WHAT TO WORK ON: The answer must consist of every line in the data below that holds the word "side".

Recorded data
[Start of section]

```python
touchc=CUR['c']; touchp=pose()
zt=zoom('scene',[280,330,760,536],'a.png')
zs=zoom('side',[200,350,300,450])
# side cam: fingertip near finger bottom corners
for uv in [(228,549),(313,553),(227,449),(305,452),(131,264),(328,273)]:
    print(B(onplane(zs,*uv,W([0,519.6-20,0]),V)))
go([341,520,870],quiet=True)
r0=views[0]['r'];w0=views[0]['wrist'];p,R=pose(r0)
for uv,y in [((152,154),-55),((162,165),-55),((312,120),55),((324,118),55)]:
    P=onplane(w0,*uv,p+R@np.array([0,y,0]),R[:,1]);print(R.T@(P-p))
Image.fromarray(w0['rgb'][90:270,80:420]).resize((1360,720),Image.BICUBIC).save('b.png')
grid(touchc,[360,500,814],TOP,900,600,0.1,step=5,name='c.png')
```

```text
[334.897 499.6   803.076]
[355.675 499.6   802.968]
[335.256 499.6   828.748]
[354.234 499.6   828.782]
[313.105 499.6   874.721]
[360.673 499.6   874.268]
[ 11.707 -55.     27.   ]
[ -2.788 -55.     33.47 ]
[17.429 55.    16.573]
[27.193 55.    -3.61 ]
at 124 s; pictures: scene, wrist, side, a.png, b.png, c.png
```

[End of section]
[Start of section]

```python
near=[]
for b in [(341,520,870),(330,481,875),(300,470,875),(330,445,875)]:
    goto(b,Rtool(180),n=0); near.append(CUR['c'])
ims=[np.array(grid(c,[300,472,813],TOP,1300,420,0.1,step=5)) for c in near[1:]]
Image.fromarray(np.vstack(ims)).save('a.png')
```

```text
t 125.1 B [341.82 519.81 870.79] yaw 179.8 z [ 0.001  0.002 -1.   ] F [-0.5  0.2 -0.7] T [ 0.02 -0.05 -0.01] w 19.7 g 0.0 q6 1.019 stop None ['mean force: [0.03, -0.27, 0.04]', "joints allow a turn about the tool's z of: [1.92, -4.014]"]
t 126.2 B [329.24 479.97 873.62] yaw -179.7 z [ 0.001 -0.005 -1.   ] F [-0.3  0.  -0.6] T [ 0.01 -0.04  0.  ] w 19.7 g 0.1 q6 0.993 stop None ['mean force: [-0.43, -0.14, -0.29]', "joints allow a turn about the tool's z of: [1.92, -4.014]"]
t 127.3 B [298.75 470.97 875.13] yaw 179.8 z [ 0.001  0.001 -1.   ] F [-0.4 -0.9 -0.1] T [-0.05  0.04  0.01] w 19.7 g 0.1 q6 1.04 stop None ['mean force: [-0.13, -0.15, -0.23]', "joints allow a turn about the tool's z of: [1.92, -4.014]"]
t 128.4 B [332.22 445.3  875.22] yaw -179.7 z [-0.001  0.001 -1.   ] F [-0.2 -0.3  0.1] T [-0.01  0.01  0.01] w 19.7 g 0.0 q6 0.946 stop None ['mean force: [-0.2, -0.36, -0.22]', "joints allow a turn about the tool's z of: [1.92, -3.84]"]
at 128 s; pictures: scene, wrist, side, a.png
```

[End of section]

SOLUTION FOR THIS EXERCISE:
zs=zoom('side',[200,350,300,450])
# side cam: fingertip near finger bottom corners
at 124 s; pictures: scene, wrist, side, a.png, b.png, c.png
at 128 s; pictures: scene, wrist, side, a.png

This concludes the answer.